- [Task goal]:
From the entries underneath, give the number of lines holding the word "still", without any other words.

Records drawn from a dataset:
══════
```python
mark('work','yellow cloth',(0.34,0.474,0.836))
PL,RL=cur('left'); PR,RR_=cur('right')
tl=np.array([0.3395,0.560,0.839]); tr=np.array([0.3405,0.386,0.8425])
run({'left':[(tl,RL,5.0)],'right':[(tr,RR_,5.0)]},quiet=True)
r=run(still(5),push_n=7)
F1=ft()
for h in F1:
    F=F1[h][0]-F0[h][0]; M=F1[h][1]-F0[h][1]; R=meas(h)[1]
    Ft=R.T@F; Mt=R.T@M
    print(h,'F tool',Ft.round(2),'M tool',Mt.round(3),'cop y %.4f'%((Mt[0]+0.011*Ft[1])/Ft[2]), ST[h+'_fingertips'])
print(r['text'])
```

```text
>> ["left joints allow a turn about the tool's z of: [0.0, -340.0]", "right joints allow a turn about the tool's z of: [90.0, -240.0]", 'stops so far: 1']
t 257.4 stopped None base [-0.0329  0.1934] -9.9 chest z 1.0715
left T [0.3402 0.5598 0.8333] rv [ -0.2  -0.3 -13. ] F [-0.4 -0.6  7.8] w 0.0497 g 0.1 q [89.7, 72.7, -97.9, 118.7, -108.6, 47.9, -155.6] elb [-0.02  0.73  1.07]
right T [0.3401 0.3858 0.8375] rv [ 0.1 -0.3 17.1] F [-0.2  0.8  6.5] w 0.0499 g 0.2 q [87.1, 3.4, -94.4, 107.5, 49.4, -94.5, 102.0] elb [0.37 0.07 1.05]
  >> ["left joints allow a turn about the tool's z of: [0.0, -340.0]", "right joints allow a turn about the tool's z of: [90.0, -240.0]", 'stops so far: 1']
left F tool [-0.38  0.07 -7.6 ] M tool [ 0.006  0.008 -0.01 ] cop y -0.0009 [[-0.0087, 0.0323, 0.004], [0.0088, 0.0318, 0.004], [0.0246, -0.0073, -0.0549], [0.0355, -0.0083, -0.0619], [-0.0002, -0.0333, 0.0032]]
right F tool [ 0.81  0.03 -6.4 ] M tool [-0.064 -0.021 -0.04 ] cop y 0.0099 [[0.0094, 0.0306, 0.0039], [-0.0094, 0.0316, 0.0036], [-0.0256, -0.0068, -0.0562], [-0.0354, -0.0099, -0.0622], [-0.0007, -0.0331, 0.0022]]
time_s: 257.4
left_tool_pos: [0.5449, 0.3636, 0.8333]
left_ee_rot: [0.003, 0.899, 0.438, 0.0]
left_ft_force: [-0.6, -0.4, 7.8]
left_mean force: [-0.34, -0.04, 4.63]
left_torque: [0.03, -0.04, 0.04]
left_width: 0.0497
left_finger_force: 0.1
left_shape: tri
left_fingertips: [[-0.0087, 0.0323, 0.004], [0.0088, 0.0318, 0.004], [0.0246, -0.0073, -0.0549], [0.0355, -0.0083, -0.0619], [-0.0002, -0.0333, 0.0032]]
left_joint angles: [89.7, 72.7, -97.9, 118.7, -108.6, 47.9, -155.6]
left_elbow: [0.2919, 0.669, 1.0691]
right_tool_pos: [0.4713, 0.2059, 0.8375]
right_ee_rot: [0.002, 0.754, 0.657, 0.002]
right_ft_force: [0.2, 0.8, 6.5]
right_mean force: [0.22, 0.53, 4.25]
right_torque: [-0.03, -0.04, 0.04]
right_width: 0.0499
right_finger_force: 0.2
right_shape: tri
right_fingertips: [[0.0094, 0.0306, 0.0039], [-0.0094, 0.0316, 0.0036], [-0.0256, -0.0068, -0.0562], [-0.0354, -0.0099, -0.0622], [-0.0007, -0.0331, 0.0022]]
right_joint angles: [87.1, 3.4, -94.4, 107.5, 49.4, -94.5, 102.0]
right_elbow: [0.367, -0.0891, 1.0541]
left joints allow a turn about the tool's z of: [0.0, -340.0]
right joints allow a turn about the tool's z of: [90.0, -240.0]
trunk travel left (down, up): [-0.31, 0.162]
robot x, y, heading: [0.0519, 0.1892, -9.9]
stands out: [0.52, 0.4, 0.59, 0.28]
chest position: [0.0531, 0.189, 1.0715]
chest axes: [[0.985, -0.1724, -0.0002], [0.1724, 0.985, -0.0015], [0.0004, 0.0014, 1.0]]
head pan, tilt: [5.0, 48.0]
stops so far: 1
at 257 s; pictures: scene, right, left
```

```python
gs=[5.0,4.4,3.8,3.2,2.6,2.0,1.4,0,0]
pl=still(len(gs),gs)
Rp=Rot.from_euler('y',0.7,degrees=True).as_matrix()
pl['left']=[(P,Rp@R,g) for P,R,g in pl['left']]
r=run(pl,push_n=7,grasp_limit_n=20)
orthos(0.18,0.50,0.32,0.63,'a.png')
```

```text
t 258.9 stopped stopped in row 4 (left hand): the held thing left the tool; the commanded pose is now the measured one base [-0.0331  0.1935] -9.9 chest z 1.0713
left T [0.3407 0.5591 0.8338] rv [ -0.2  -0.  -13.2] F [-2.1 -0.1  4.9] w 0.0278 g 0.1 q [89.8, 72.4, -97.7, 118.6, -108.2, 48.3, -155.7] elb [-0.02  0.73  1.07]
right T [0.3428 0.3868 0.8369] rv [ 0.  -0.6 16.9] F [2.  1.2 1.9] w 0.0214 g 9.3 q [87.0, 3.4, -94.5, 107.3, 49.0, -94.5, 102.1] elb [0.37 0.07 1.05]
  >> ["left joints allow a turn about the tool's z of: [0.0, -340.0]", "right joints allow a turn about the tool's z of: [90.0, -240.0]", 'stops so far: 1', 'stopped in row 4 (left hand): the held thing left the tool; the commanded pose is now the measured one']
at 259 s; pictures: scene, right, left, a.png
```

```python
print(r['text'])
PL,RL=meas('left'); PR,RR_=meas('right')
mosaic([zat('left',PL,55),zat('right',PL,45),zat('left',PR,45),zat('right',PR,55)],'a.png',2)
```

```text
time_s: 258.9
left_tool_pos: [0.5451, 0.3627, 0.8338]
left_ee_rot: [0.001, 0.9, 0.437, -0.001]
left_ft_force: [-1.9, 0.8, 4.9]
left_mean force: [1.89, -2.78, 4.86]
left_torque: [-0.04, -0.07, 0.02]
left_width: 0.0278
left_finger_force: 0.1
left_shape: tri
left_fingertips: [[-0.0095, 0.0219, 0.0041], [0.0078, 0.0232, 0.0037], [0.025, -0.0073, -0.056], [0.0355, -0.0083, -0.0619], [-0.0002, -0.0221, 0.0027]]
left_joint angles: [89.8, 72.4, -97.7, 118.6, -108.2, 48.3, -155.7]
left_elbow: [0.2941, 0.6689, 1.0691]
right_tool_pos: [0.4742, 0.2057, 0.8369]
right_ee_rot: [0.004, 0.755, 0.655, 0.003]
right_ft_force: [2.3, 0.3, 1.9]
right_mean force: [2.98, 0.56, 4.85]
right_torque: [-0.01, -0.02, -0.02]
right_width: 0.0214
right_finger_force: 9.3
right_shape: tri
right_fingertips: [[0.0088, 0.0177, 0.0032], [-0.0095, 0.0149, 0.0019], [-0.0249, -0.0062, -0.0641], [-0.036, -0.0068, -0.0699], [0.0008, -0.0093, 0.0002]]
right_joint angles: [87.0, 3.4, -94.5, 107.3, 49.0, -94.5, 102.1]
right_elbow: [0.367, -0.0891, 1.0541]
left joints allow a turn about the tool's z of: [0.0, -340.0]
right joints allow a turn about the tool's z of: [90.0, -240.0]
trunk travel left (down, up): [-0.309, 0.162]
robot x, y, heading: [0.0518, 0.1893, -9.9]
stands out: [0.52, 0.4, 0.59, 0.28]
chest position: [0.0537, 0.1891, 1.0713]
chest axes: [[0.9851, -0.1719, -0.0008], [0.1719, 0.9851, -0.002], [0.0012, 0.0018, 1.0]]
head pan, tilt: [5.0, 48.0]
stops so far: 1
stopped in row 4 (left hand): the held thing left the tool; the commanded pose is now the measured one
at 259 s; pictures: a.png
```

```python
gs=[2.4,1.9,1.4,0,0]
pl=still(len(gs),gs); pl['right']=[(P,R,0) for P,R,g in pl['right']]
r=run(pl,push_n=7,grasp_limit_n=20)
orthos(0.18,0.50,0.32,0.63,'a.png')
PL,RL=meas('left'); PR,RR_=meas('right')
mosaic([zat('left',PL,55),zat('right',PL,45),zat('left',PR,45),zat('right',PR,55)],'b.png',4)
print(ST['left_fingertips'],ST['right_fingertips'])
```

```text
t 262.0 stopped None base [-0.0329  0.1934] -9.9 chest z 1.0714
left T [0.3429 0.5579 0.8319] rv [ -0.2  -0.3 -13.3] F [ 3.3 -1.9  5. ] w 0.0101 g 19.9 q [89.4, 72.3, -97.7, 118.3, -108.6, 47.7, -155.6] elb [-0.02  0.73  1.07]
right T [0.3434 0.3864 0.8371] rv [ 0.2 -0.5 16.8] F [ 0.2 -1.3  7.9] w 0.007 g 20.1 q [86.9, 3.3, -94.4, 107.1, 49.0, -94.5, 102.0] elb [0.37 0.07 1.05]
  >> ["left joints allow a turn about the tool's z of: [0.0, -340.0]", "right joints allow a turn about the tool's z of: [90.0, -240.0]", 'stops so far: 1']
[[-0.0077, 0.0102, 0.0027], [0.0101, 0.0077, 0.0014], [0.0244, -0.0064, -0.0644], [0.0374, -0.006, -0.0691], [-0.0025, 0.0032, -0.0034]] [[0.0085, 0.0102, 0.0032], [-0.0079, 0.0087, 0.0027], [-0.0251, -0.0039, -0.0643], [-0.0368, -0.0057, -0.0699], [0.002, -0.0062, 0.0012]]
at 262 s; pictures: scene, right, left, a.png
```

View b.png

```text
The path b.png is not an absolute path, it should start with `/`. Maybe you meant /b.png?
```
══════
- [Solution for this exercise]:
3